IEEE Trans Biomed Eng. 2022 Oct;69(10):3087-3097. doi: 10.1109/TBME.2022.3161417. Epub 2022 Sep 19.
We present a novel method to enhance the SNR for multi-TE MR spectroscopic imaging (MRSI) data by integrating learned nonlinear low-dimensional model and spatial constraints. A deep complex convolutional autoencoder (DCCAE) was developed to learn a nonlinear low-dimensional representation of the high-dimensional multi-TE H spectroscopy signals. The learned model significantly reduces the data dimension thus serving as an effective constraint for noise reduction. A reconstruction formulation was proposed to integrate the spatiospectral encoding model, the learned model, and a spatial constraint for an SNR-enhancing reconstruction from multi-TE data. The proposed method has been evaluated using both numerical simulations and in vivo brain MRSI experiments. The superior denoising performance of the proposed over alternative methods was demonstrated, both qualitatively and quantitatively. In vivo multi-TE data was used to assess the improved metabolite quantification reproducibility and accuracy achieved by the proposed method. We expect the proposed SNR-enhancing reconstruction to enable faster and/or higher-resolution multi-TE H-MRSI of the brain, potentially useful for various clinical applications.

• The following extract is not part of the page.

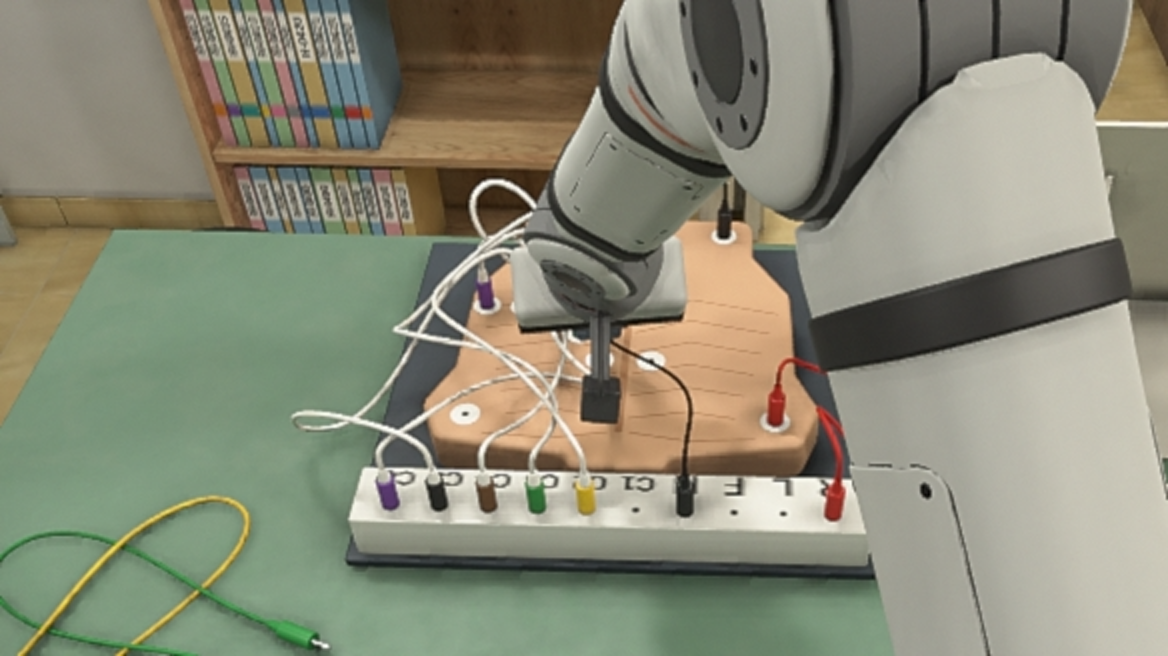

我们提出了一种新的方法,通过整合学习的非线性低维模型和空间约束,来提高多回波磁共振波谱成像(MRSI)数据的信噪比(SNR)。开发了一个深度复卷积自动编码器(DCCAE),以学习高维多回波 H 波谱信号的非线性低维表示。所学习的模型显著降低了数据维度,因此可作为降低噪声的有效约束。提出了一种重建公式,将谱空间编码模型、学习模型和空间约束集成在一起,以便从多回波数据中进行 SNR 增强重建。该方法已通过数值模拟和体内脑 MRSI 实验进行了评估。定性和定量地证明了所提出的方法在替代方法中具有更好的去噪性能。使用体内多回波数据来评估所提出的方法在提高代谢物定量重现性和准确性方面的改进。我们期望所提出的 SNR 增强重建能够实现更快和/或更高分辨率的脑多回波 H-MRSI,这可能对各种临床应用有用。